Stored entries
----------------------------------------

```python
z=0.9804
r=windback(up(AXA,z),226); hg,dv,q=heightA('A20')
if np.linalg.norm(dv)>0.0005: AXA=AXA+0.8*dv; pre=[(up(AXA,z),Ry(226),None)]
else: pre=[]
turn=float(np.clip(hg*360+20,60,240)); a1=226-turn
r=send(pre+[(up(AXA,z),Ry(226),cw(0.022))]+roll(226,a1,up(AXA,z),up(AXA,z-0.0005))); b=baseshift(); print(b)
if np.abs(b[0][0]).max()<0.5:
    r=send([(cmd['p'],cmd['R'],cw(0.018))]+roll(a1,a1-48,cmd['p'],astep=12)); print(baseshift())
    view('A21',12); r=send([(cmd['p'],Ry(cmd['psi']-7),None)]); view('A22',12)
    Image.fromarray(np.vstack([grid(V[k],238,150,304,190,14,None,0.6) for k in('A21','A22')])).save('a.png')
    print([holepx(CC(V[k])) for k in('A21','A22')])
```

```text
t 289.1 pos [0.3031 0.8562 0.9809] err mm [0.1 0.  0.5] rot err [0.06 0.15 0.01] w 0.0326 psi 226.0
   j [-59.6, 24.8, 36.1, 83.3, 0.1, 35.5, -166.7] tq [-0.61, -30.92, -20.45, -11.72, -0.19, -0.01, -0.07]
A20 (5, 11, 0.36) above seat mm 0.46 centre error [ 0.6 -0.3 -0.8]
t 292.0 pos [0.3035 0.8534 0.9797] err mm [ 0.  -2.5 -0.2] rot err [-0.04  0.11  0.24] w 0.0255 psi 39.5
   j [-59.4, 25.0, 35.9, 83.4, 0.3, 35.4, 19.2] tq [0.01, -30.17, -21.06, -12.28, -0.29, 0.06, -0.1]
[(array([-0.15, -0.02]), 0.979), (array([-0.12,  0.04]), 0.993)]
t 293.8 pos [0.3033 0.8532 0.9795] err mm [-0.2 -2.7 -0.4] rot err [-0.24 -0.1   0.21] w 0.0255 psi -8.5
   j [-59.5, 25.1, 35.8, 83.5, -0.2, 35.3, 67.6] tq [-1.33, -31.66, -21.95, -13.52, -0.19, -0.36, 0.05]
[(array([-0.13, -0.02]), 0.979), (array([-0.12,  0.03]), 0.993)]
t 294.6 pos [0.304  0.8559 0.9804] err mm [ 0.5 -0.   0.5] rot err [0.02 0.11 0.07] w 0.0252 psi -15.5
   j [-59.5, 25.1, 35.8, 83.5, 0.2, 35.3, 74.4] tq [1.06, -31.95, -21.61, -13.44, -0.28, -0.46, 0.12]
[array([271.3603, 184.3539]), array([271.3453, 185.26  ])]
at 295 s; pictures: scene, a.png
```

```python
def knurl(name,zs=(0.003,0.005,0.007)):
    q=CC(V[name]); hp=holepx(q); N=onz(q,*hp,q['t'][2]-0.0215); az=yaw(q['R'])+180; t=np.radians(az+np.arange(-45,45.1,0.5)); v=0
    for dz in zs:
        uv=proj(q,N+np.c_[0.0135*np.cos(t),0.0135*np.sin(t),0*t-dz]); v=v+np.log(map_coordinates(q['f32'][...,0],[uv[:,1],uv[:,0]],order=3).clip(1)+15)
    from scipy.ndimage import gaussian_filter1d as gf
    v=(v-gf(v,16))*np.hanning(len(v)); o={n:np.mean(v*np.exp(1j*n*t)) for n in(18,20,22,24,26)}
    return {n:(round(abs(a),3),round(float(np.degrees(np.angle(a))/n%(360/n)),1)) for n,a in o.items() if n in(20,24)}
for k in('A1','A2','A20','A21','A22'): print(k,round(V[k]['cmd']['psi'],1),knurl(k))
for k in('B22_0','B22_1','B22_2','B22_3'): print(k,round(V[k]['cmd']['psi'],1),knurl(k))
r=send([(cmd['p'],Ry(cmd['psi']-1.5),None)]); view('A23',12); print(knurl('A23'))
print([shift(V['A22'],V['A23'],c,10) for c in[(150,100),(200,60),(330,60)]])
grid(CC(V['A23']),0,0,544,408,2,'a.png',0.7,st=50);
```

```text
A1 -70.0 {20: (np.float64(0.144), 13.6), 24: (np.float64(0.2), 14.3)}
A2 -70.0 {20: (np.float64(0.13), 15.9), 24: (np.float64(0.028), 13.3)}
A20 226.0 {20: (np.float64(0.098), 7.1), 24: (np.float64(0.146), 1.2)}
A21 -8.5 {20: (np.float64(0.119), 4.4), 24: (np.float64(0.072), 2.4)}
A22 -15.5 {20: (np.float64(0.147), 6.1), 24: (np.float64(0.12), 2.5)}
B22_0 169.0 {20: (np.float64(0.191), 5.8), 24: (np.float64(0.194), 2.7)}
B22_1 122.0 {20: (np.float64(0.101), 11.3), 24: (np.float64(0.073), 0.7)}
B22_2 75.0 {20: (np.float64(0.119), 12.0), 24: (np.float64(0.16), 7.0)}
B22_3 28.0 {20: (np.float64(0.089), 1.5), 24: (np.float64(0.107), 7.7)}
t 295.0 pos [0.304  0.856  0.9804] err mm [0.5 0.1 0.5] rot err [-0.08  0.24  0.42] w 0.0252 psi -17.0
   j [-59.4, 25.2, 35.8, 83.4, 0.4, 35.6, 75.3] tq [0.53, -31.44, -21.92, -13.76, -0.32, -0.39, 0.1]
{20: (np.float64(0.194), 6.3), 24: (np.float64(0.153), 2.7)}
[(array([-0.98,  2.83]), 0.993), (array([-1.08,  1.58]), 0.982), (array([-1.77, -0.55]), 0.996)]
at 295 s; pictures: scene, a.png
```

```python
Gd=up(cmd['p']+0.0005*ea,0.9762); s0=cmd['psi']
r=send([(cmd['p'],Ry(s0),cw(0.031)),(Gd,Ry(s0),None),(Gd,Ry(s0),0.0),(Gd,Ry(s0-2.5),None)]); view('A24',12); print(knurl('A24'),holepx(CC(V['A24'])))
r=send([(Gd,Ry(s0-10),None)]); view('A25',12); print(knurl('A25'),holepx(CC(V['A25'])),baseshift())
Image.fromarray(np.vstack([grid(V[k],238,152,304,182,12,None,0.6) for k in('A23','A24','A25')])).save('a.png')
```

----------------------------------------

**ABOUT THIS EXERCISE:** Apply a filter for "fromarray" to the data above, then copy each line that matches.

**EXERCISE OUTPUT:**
    Image.fromarray(np.vstack([grid(V[k],238,150,304,190,14,None,0.6) for k in('A21','A22')])).save('a.png')
Image.fromarray(np.vstack([grid(V[k],238,152,304,182,12,None,0.6) for k in('A23','A24','A25')])).save('a.png')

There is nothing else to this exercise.